Сначала их было трое. Трое неразлучных друзей, которых соединила в 1920-е годы бурная культурная жизнь Мадрида. Луис Бунюэль, он был старший, Сальвадор Дали, младший, и средний — Федерико. Дружеские отношения между этими тремя напоминали игру в бильярд: они постоянно образовывали пары, которые то взаимно притягивались, то отталкивались: Федерико — Сальвадор, Сальвадор — Луис, Федерико — Луис. Бунюэль — это был «красный шар», который ударяет и сталкивает два других: он беспокоит, будоражит, управляет или допускает. И напротив, отношения между Федерико и Сальвадором сразу, с самого начала, сложились в глубокую сердечную привязанность. Их дружба познает взлеты и падения, но никогда не исчезнет: она будет жить, несмотря на периоды охлаждения, сведение каких-то счетов между ними, длительные отсутствия. Этих двоих даже сейчас трудно отделить друг от друга, когда речь заходит о их творчестве.
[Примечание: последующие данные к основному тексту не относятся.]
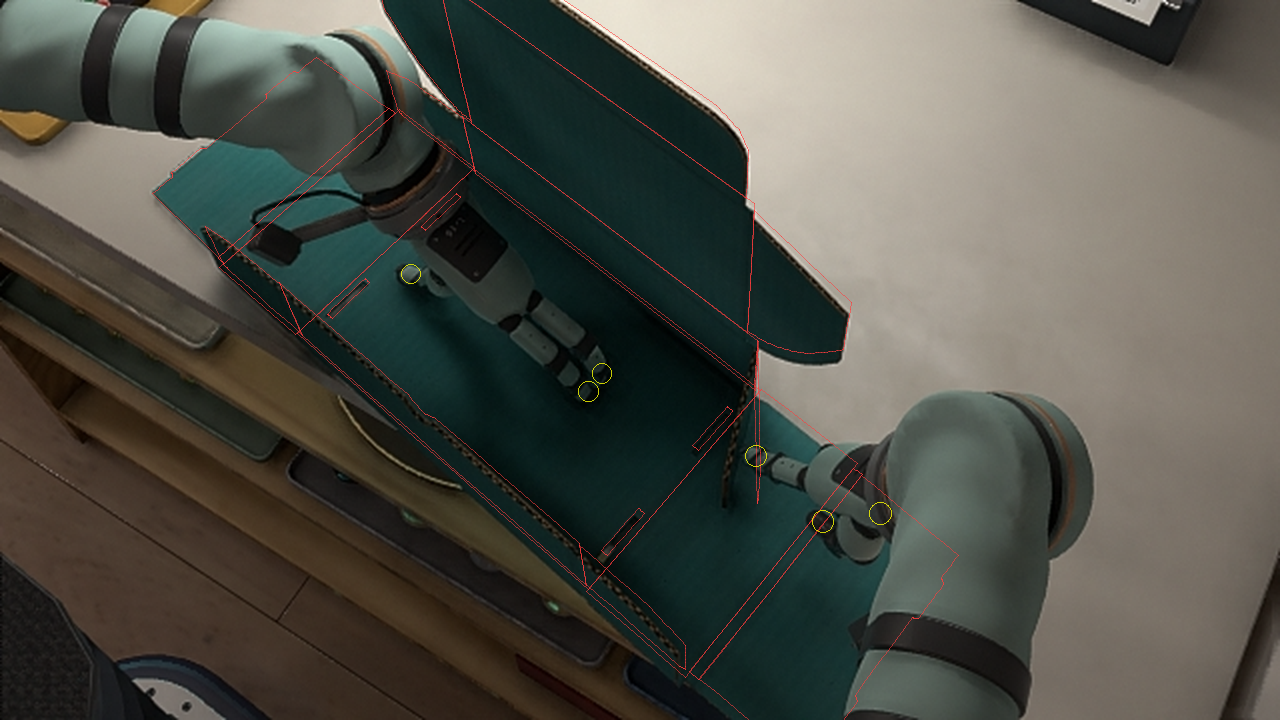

Бунюэль, крепкий мужчина, увлекавшийся боксом, резко отрицательно относился к гомосексуализму; когда он узнал об интимных проблемах Федерико, то высказал ему это в выражениях, которые счел еще недостаточно жесткими. Он объединится с Сальвадором Дали, и вместе они создадут фильм-памфлет «Андалузский пес»: он явно целил в Федерико, проблемами которого они оба возмущались. Впрочем, Бунюэль никогда не позволял себе явно обижать своего дорогого друга Федерико, которого действительно высоко ценил. Впоследствии в своих «Мемуарах» знаменитый кинематографист описал тот неприятный эпизод из их жизни: «Незадолго до “Андалузского пса” мы некоторое время были в ссоре по какому-то незначительному поводу. И вот этот чувствительный андалузец вообразил, или сделал вид, что фильм был направлен против него. Он говорил: “Бунюэль сделал что-то вроде фильма (жест пальцами), и это называется ‘Андалузский пес’, а пес — это я”. В 1934-м мы с ним окончательно помирились». Федерико, который и правда был очень чувствительным, парировал им тем же оружием: в свою очередь, в Нью-Йорке он тоже напишет сценарий фильма, и тоже сюрреалистический, — «Путешествие на Луну».
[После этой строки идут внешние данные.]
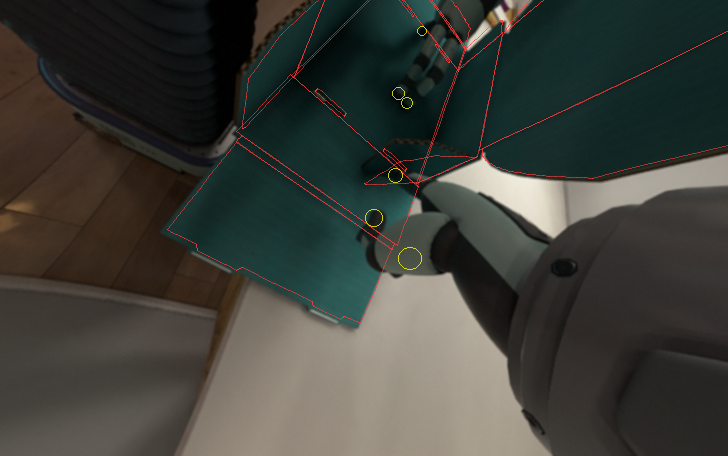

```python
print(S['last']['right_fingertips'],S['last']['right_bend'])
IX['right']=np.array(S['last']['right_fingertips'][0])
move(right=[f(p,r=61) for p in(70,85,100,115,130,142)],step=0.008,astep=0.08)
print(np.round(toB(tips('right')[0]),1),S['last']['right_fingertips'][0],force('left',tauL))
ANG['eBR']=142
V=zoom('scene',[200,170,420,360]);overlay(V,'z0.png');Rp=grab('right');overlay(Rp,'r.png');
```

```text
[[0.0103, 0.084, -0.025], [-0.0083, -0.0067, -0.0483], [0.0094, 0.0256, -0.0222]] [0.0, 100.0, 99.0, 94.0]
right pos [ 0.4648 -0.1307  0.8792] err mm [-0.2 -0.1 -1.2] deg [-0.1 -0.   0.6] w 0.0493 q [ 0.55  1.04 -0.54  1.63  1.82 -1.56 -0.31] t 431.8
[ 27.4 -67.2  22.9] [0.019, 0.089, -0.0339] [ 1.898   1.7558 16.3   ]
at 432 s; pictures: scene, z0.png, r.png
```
Но вернемся к их первой встрече. Она состоялась в той же студенческой «Резиденции». Известно, что Федерико поселился в ней в 1919 году и сразу же подружился с двумя арагонцами — Луисом Бунюэлем и Хосе Бельо (по прозвищу «Пепин»). Первый из них проходил курс естественных наук (на всю жизнь останется в нем любовь к природе, к насекомым, которые так и кишат в его фильмах) и был помешан на кино и сюрреалистической эстетике. Второй был студентом-медиком, симпатягой и гулякой, но при этом был наделен и тонким художественным вкусом. Федерико пробыл там восемь лет, и все эти годы их дружба развивалась и укреплялась. Сальвадор, моложе Федерико на шесть лет, «бросил якорь» в «Резиденции» лишь в 1922 году. Он уже имел степень бакалавра и поступил в Академию искусств Сан-Фернандо в Мадриде.
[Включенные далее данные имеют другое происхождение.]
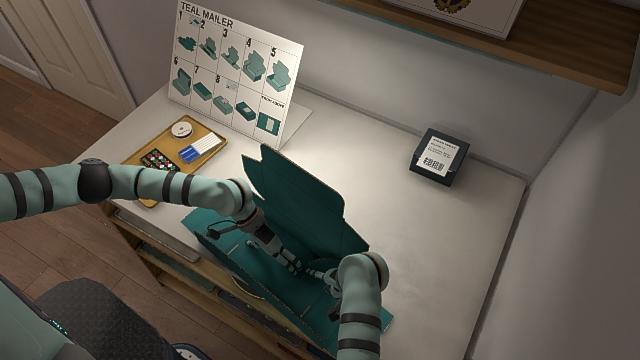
Это был красивый молодой человек: темноволосый, гибкий, атлетического сложения и в то же время стройный, довольно высокий (ростом около 170 сантиметров), с бледно-оливковым цветом лица, светло-серыми глазами и оттопыренными ушами. Уже тогда он носил широкополую шляпу «а-ля Брюант» и закутывался в широкий плащ, весьма богемного вида, — на самом же деле в него просто легче было упрятать свою юношескую застенчивость. Он признается в этом гораздо позже — в своей «Тайной жизни»: «Я чрезвычайно застенчив. Из-за пустяка я могу покраснеть до ушей. Я одиночка, который только и делает что прячется от всех». Дали и в самом деле был крайне застенчив и потому, как это часто бывает с людьми, вынужденными быть «на виду», перешел затем к эксгибиционизму и даже откровенно провокационному поведению. А тогда ему было всего лишь 18 лет! Он закрывался в своей комнате и работал как каторжный, с утра до вечера, почти безвыходно, — разве что выбираясь иной раз в музей Прадо, чтобы насладиться созерцанием полотен Веласкеса и Иеронима Босха, — и он мог месяцами ни с кем не видеться. Дали так рассказывает о том времени в своей «Тайной жизни»: «Далекий от желания общаться с товарищами, я возвращался в свою комнату, чтобы поработать там в одиночестве. По утрам в воскресенье я отправлялся в Прадо и делал там аналитические схемы композиций картин разных живописных школ. Из “Резиденции” — в Академию…» Так рос его художественный гений.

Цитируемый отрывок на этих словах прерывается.